Hirschel was a representative of the Haskalah, or Jewish Enlightenment, in Kingdom of Prussia toward the end of the 18th century.

He published the first German translation of the chess writings of Gioachino Greco, together with a re-edition of Philipp Stamma in Das Schach des Herrn Giochimo Greco Calabrois und die Schachspiel Geheimniße des Arabers Philipp Stamma übersezt, verbeßert und nach einer ganz neuen Methode zur Erleichterung der Spielenden umgearbeitet (Breslau 1784, Nachdruck Zürich: Olms 1979 und 1987). Hirschel's translation of the two chess classics was significant as their publication helped to popularize algebraic notation in Germany.

He also wrote Ueber das Schachspiel, dessen Nutzen, Gebrauch und Mißbrauch, psychologisch, moralisch und scientisisch erörtert (Breslau 1791).

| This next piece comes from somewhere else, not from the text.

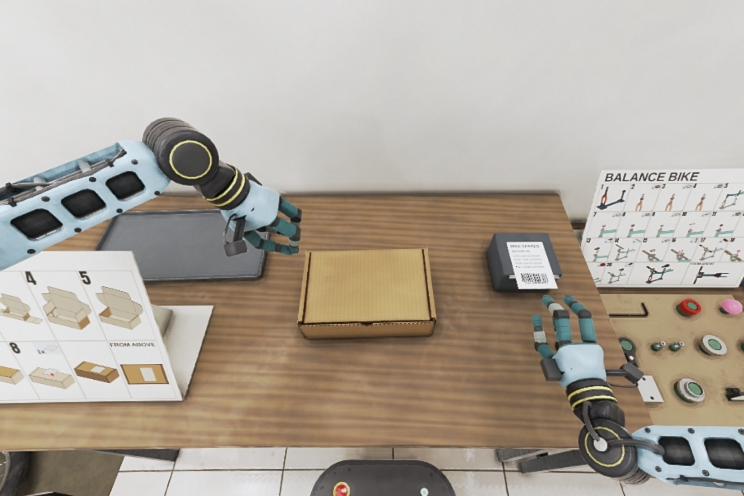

Hirschel also published the following polemic works which were influential in the inner Jewish debates of the late 18th Century: Kampf der Jüdischen Hierarchie (Breslau 1789); Jüdische Intoleranz und Fanatismus in Breslau (1789); Patriotische Bemerkungen (1790); Ueber die Allzufrühen Ehen der Jüdischen Nation (Breslau 1790); Biographie des Jüdischen Gelehrten und Dichters Ephraim Moses Kuh (Zurich, 1791); Apologie der Menschenrechte (Zurich, 1793);[1] Vier Briefe über Schlesien (Breslau 1796).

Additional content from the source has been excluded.